Iain Dyer, the high-performance director of Cycling Ireland, made that very point to the Irish Examiner this month when estimating the trickle-down impact of Gillespie’s achievements for the rest of the elite riders and juniors on the way through the pathway.
And exceptional Irish performances weren’t limited to individual pursuits.
They flooded in from a wide and disparate range of team sports: from Katie McCabe’s Champions League title with Arsenal to Claire Melia’s prominence in becoming the first Irish woman to play in a EuroCup final when she lined up for Baxi Ferrol against Villeneuve d'Ascq LM in April.
Aoife Wafer was named player of the tournament in the Six Nations and returned in time for the back end of the World Cup where Ireland reached the last eight.

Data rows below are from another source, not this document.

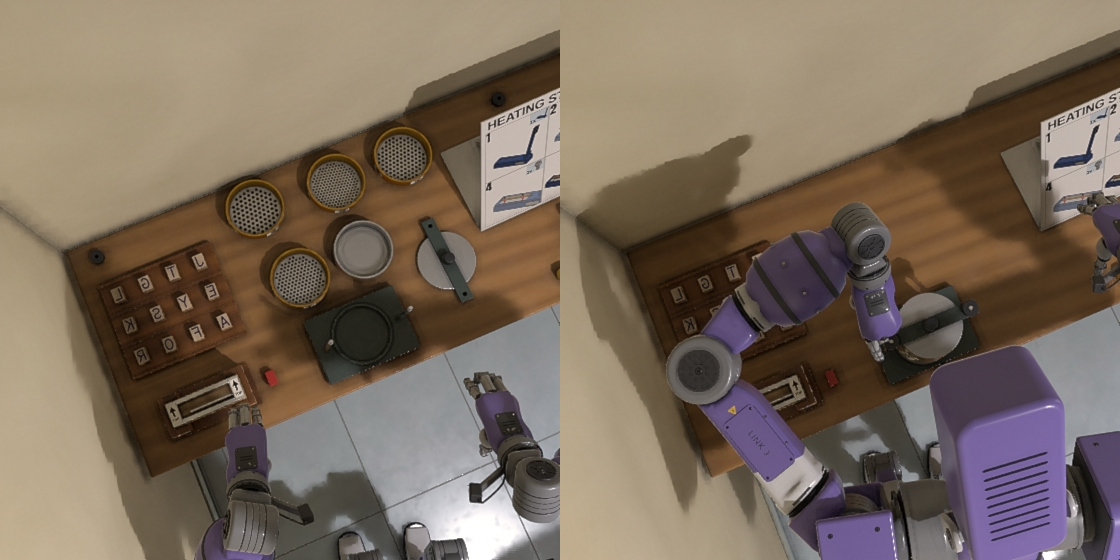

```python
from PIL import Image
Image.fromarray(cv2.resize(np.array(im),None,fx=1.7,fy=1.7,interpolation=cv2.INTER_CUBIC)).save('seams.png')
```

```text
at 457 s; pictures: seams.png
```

Abbie Larkin’s goal helped the Republic of Ireland take down Belgium in a dramatic Nations League play-off. Sarah Rowe won a league title with Melbourne Victory in Australia.

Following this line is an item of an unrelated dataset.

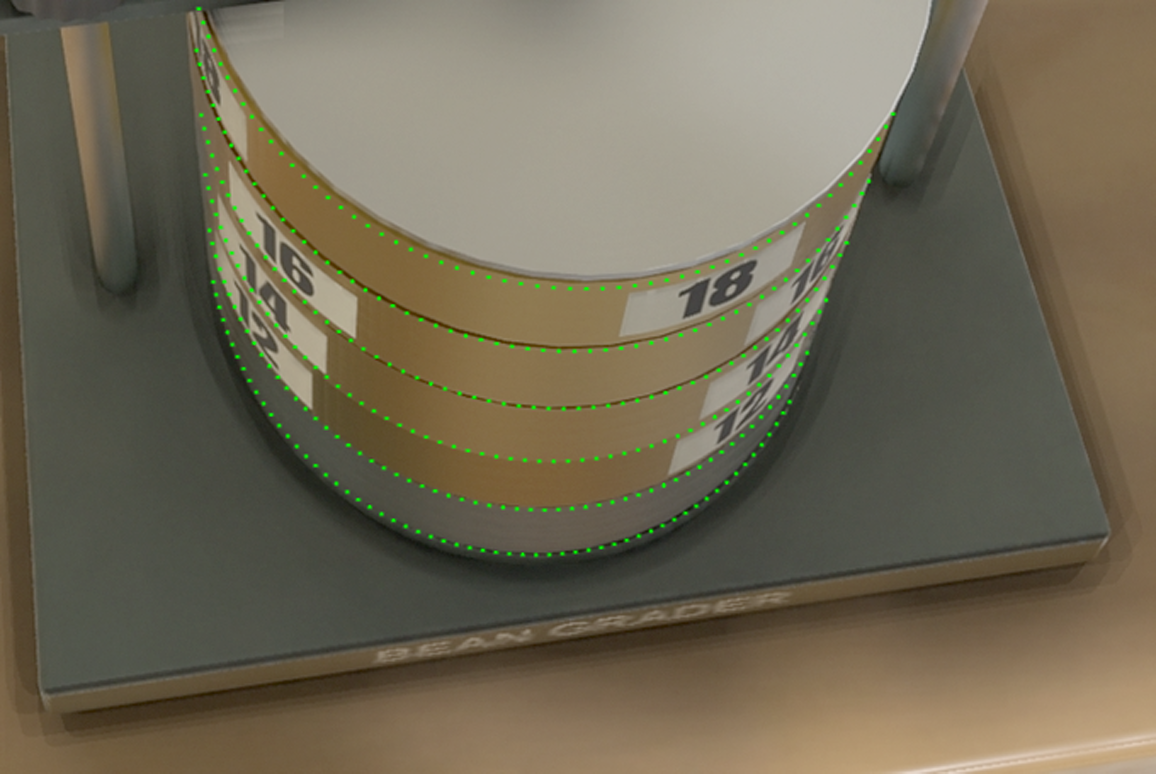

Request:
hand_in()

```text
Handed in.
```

Rowe followed that up with another AFLW campaign for Collingwood in a year where three of her fellow Irish players - Bláithín Bogue, Erika O’Shea and Vikki Wall – won the league with North Melbourne. Not just that, but Bogue, Jennifer Dunne, Niamh McLaughlin, Áine McDonagh and Dayna Finn were all named in the league’s team of the year.
And that’s not forgetting the habitual excellence in evidence throughout the annual Camogie and Ladies football championships. The Camogie final between Galway and Cork was a five-star thriller. Carla Rowe’s instinctive backheel finish for Dublin against Galway in the football semi-final produced one of the year’s best viral moments.
Ireland’s female para athletes weren’t to be left out.
Katie George-Dunlevy and Linda Kelly claimed another golden double at the World Track Championships, Orla Comerford claimed her own pair of titles in the T13 100m and 200m in Paris in September and Greta Streimikyte topped the list in the T13 1,500m.
Róisín Ní Ríain hoovered up four medals at the World Swimming Championships in Singapore that same month, the silver she secured in the S13 400m freestyle joining the same result in the 100m backstroke and 100m breaststroke and a bronze in the 100m butterfly.
There is no neat way to corral everything here.
We’re nearly 1,000 words in and only now getting around to mentioning Nicola Tuthill who won medals in the hammer at the European U23 Championships, the World University Games and at the European Throwing Cup, and was far from elated at finishing 11th in the Worlds in Tokyo.
How could we not mention Fionnuala McCormack, the 41-year old mother of three who made top-10 in the World Championships and New York City marathons? Or 45-year old Caitriona Jennings’s stunning runs in the 50-mile and 100-mile categories?
That’s one end of the spectrum. The other is 17-year old showjumper Emily Moloney who became a double gold medallist at the summer’s European Youth Championships, in Reisenbeck, Germany. There are times when it’s hard to know where to look.
Have we left anyone out? Of course, we have. Katie Taylor went and retained her various world titles by beating Amanda Serrano again, in Madison Square Garden no less, and all it earns her is a footnote here. It’s been that good a year.